O ministro Alexandre de Moraes, do Supremo Tribunal Federal (STF), emitiu uma decisão autorizando a operação da Polícia Federal contra o ex-presidente Jair Bolsonaro (PL) e seus aliados. No entanto, a decisão chamou a atenção por conter três erros inusitados de ortografia.

No texto, por três vezes, o termo “corno” é utilizado erroneamente em vez da palavra correta “como”. Essa expressão popular e pejorativa certamente gerou estranheza aos leitores mais atentos.

Uma das frases afirma que um grupo de pessoas é apontado “corno” responsável pelo constante assessoramento jurídico e pela elaboração de minutas de decretos, com o intuito de consumar um golpe de Estado e subverter a ordem democrática.

Operação

A operação deflagrada pela Polícia Federal na manhã de quinta-feira, 8, tem como alvos aliados militares e políticos do ex-presidente Jair Bolsonaro. Entre os alvos das buscas estão o ex-ministro da Defesa e da Casa Civil Braga Netto, o ex-chefe do Gabinete de Segurança Institucional Augusto Heleno e o ex-ministro da Justiça Anderson Torres.

Além disso, o STF determinou que Bolsonaro entregue seu passaporte em até 24 horas. O documento foi confiscado pela PF na sede do PL, em Brasília, no início da tarde de quinta-feira.

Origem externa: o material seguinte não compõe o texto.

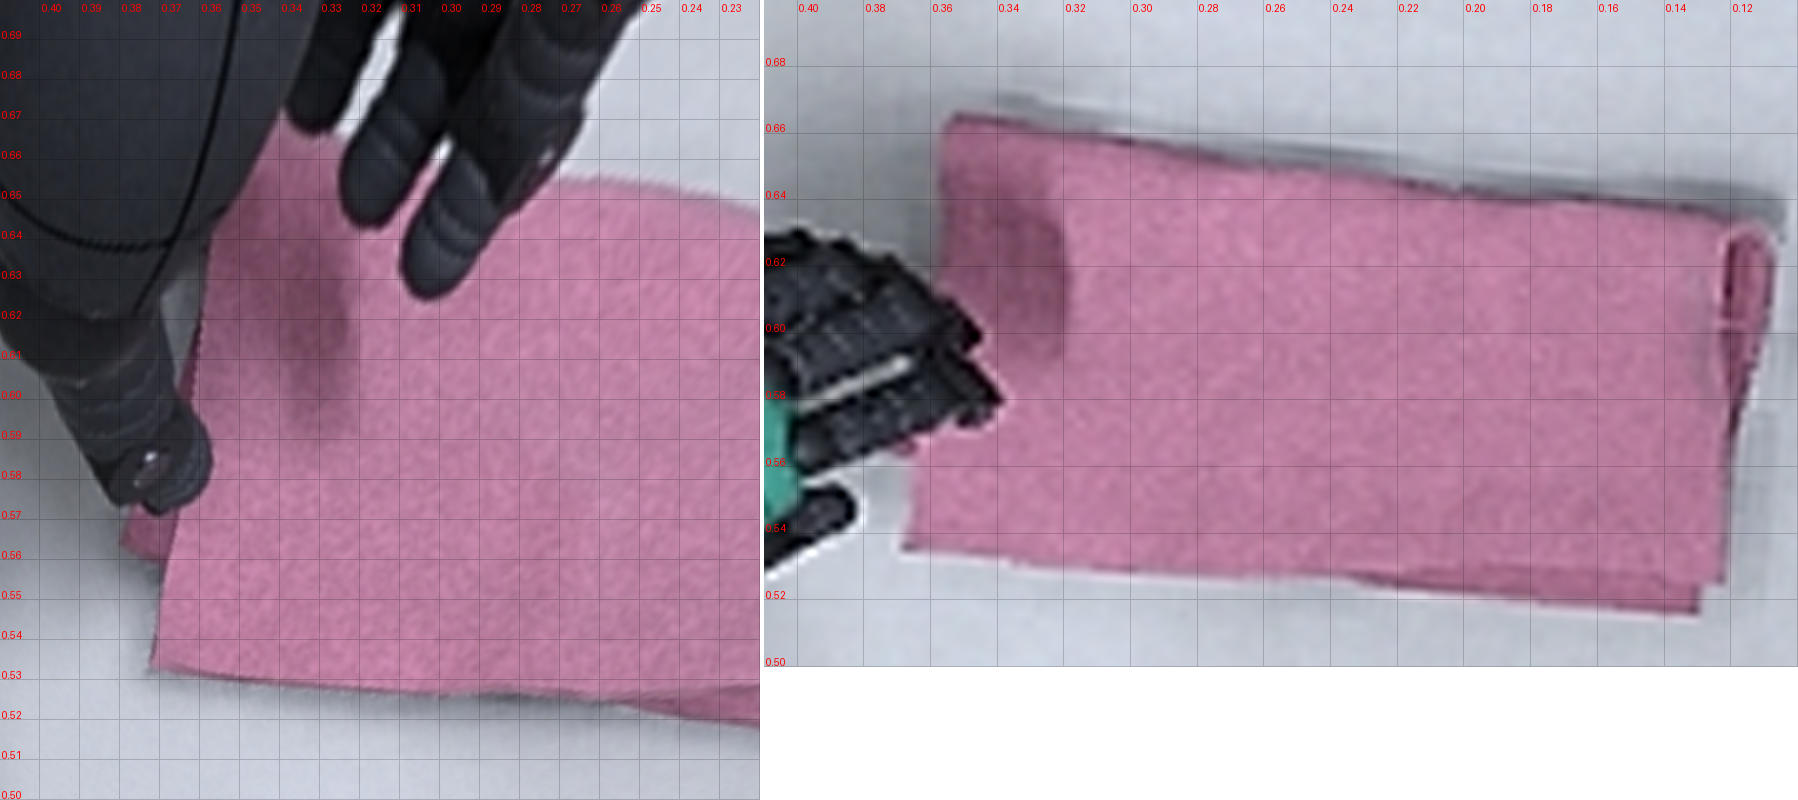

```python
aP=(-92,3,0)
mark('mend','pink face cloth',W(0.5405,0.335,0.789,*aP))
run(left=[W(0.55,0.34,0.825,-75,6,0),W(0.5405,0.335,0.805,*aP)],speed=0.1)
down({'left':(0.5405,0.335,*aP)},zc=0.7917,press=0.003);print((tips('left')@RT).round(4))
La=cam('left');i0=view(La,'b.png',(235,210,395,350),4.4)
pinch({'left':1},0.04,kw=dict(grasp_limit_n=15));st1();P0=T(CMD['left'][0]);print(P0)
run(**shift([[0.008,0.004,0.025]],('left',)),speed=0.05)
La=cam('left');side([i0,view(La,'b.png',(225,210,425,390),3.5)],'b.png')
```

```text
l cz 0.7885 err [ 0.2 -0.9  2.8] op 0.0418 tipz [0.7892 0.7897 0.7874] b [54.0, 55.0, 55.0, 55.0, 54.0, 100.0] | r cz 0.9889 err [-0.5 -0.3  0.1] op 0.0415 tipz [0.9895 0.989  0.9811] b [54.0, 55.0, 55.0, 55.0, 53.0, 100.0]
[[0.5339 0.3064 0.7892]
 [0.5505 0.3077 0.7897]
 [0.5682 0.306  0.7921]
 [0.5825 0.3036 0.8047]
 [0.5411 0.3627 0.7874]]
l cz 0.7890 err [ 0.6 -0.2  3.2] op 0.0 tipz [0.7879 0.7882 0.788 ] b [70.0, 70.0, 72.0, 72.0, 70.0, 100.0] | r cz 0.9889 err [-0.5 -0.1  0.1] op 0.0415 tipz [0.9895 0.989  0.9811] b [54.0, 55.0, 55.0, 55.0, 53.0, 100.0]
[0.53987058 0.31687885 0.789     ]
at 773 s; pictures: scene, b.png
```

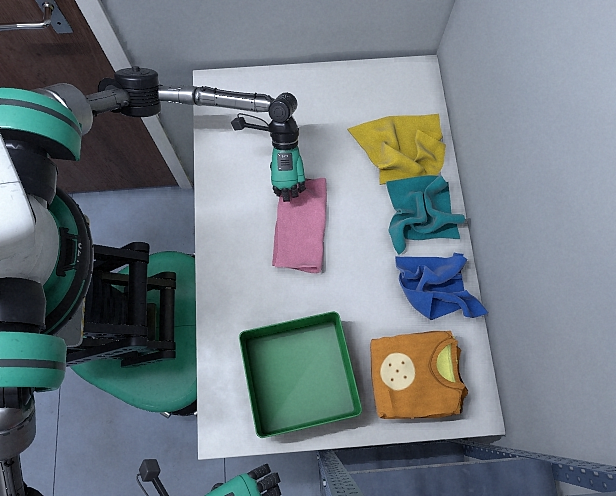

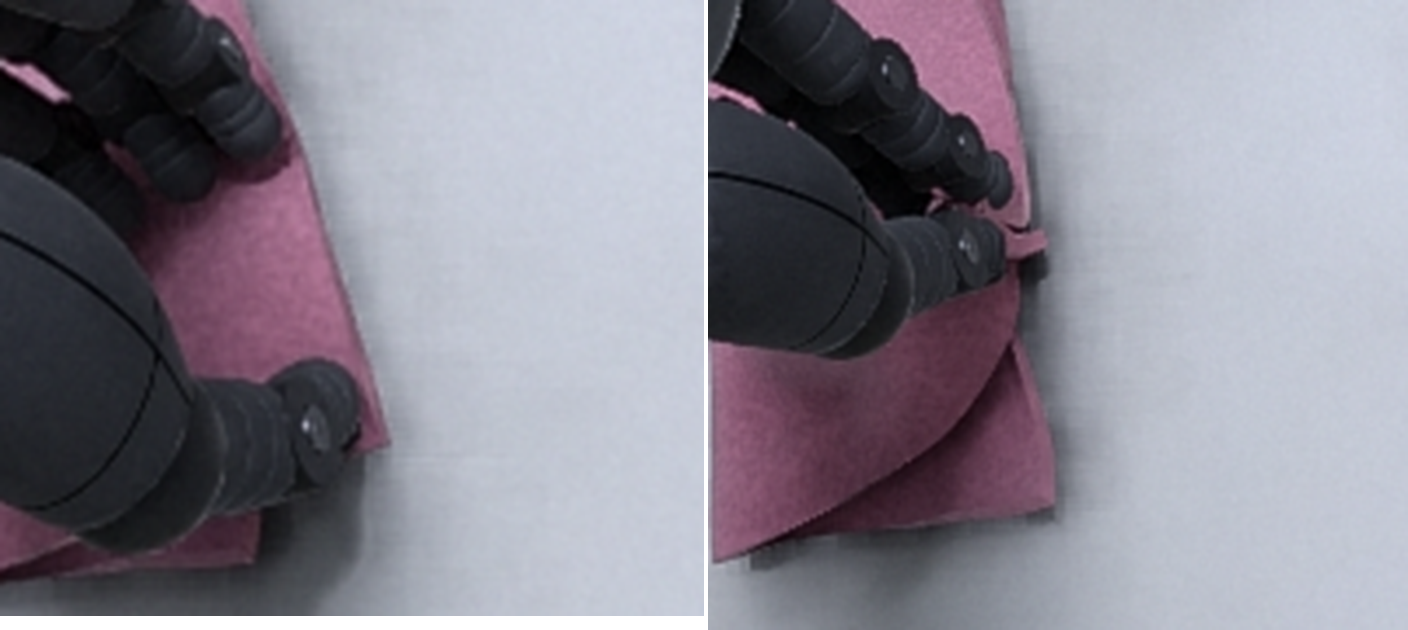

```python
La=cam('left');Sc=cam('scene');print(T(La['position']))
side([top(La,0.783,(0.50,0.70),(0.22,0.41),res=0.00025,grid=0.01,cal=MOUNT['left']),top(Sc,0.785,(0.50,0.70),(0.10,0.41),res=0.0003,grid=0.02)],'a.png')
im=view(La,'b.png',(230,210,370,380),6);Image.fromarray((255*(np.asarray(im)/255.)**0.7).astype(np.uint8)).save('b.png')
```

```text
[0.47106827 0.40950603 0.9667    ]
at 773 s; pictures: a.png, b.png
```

Durante a operação, foram realizadas prisões. Segundo informações do Terra, foram presos Filipe Martins, ex-assessor especial de Bolsonaro; Marcelo Câmara, coronel do Exército citado em investigações sobre presentes oficiais vendidos pela gestão Bolsonaro e supostas fraudes nos cartões de vacina da família do ex-presidente; Rafael Martins, major das Forças Especiais do Exército; e Bernardo Romão Corrêa Netto, coronel do Exército que se encontra nos Estados Unidos, mas irá se apresentar à Justiça.

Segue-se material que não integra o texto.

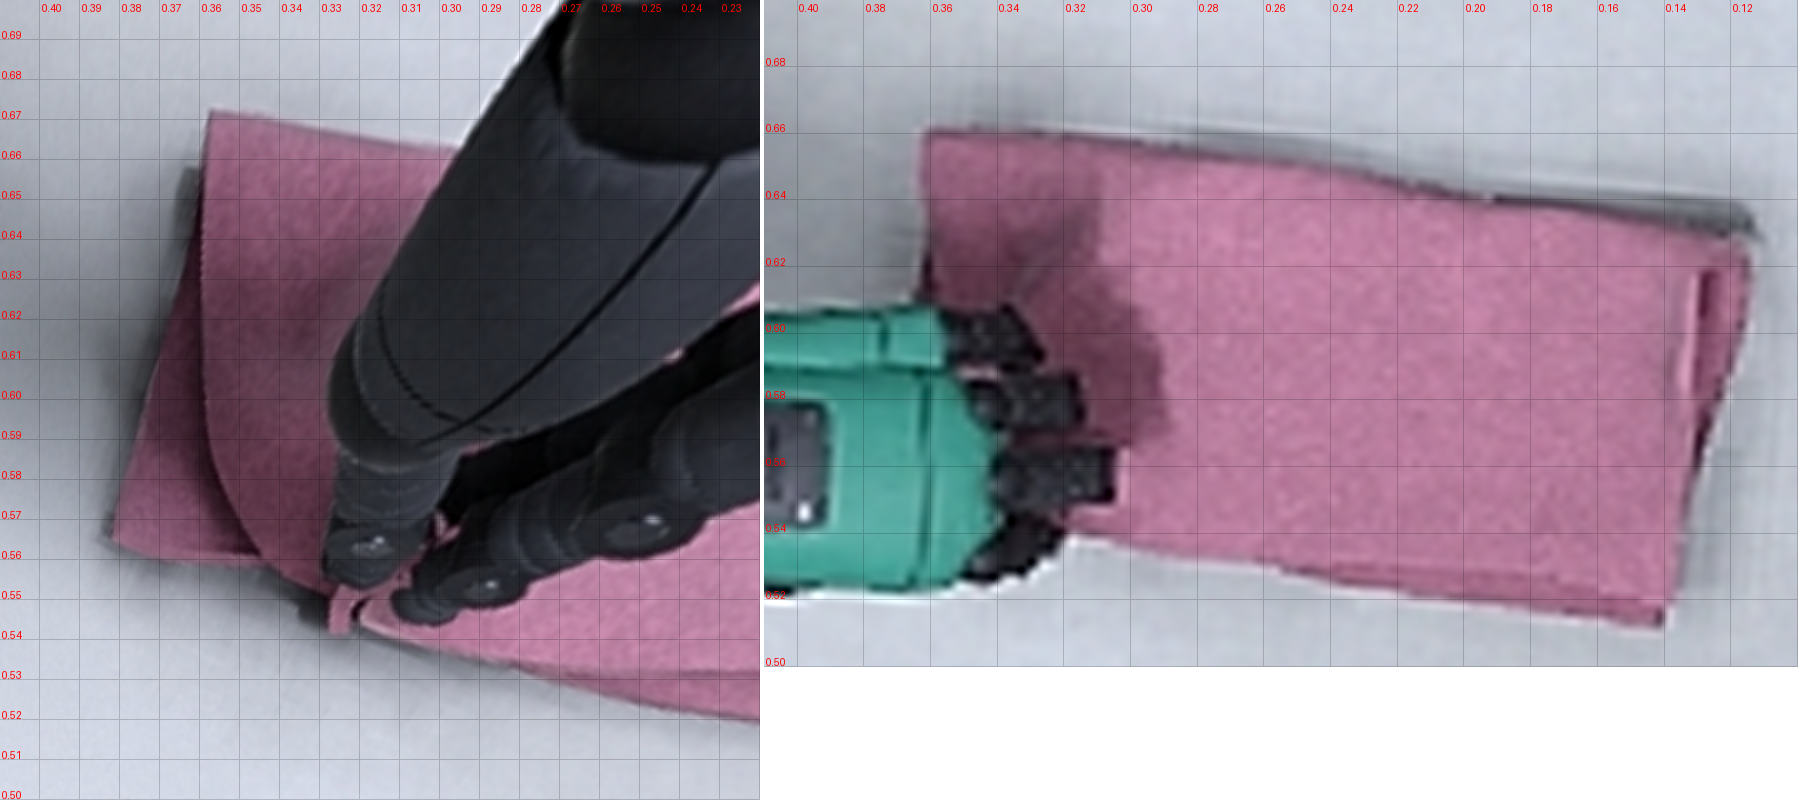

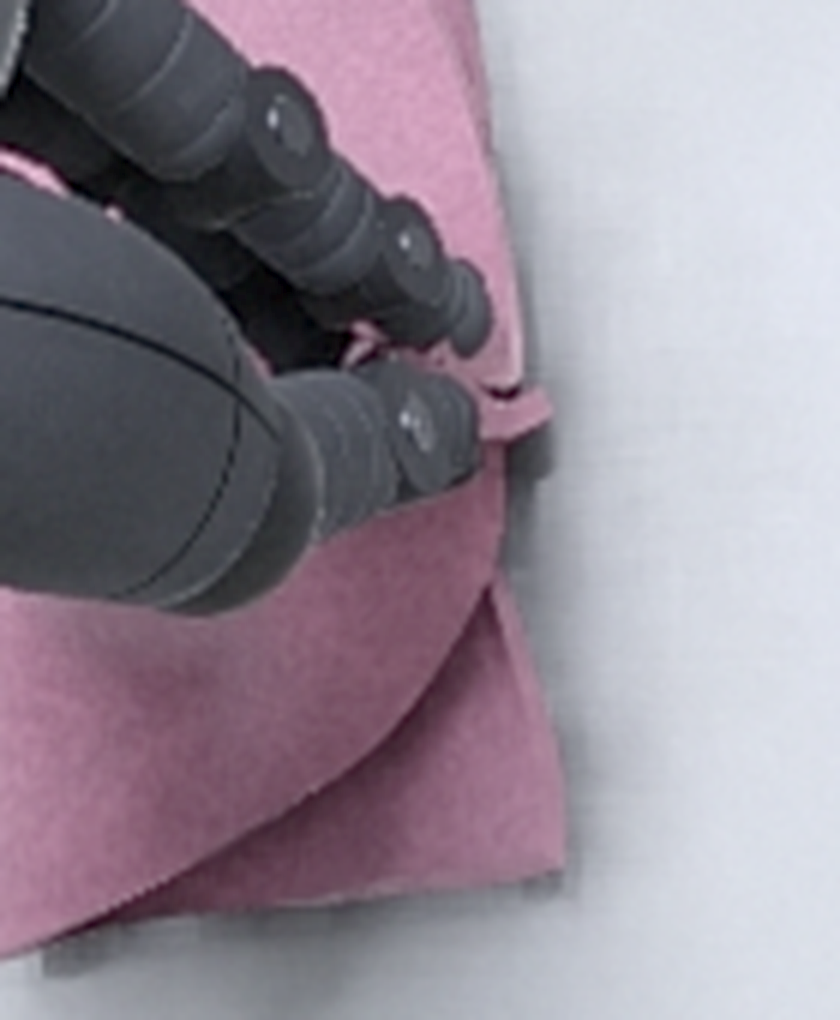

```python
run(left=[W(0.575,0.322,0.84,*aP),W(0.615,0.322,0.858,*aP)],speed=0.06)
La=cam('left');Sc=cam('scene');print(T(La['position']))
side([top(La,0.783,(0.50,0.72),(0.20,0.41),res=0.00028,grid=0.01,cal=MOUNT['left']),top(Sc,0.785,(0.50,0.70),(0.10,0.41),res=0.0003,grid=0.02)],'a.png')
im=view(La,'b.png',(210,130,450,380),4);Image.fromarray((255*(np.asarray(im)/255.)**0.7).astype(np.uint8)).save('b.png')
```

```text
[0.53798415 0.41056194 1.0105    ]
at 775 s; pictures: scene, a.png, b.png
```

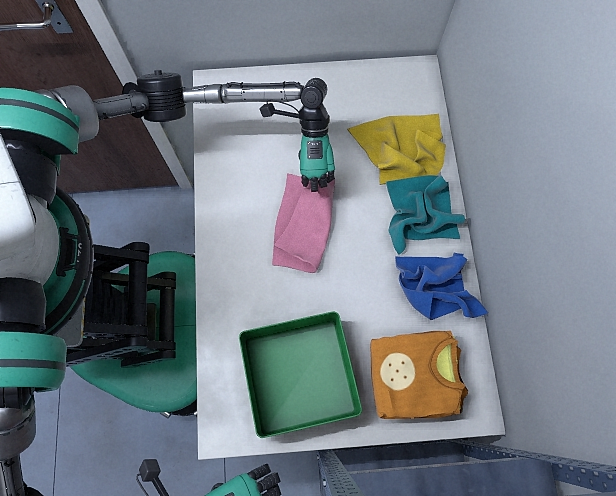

O presidente do PL, Valdemar Costa Neto, foi preso em flagrante por posse ilegal de arma. Embora ele fosse alvo de um mandado de busca e apreensão, o flagrante resultou em sua prisão.

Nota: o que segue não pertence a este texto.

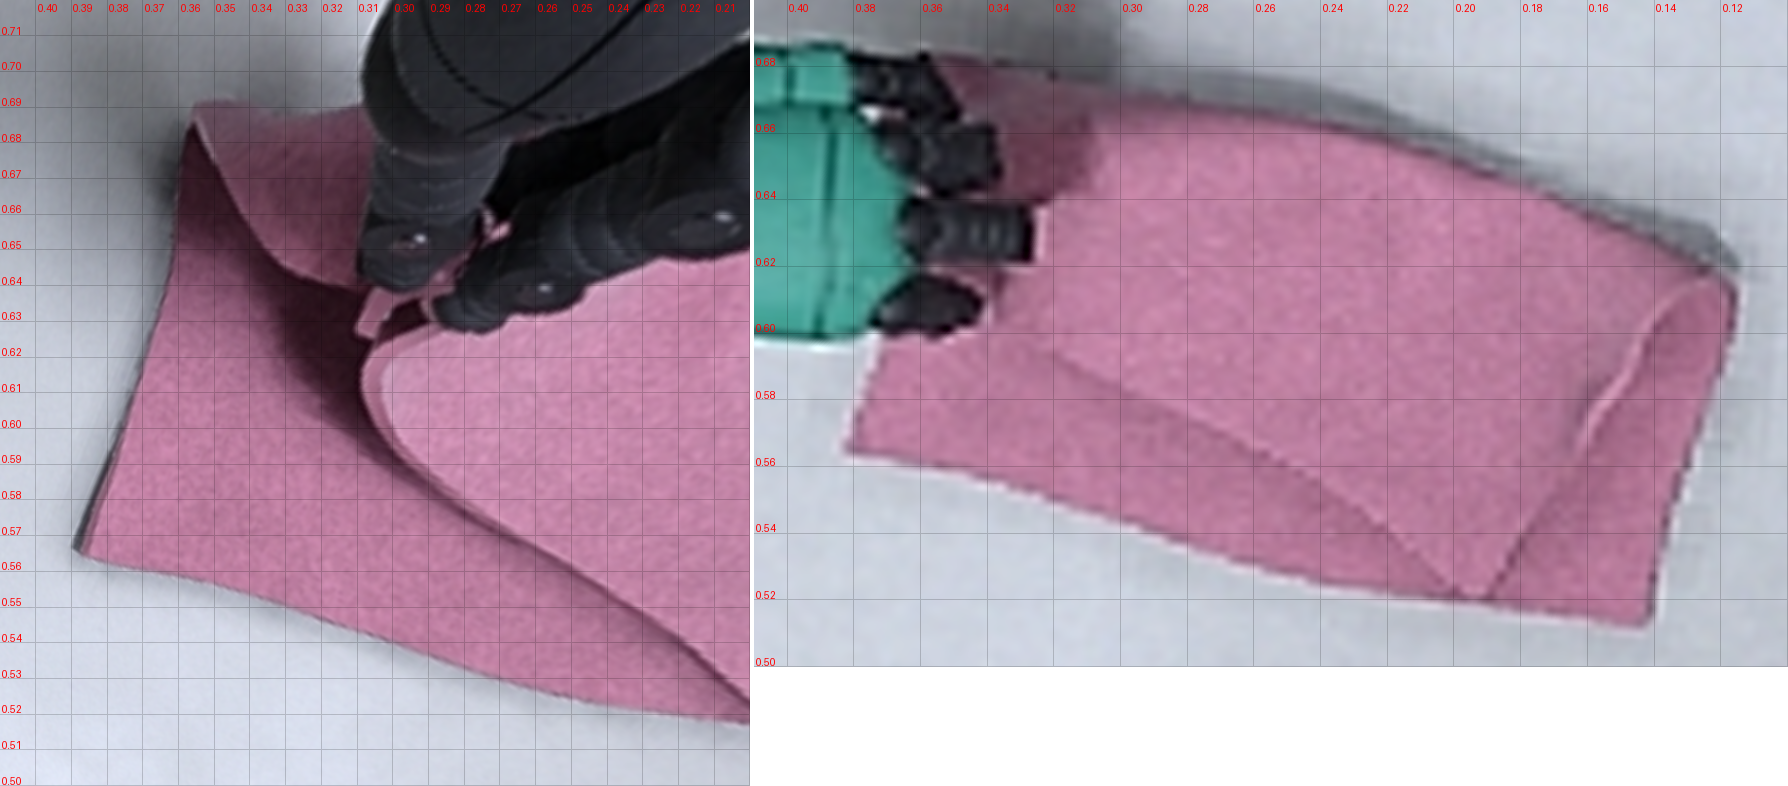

No total, foram cumpridos 33 mandados de busca e apreensão, quatro mandados de prisão preventiva e 48 medidas cautelares diversas da prisão. Essas medidas incluem a proibição de manter contato com os demais investigados, proibição de sair do país com entrega dos passaportes em até 24 horas e suspensão do exercício de funções públicas.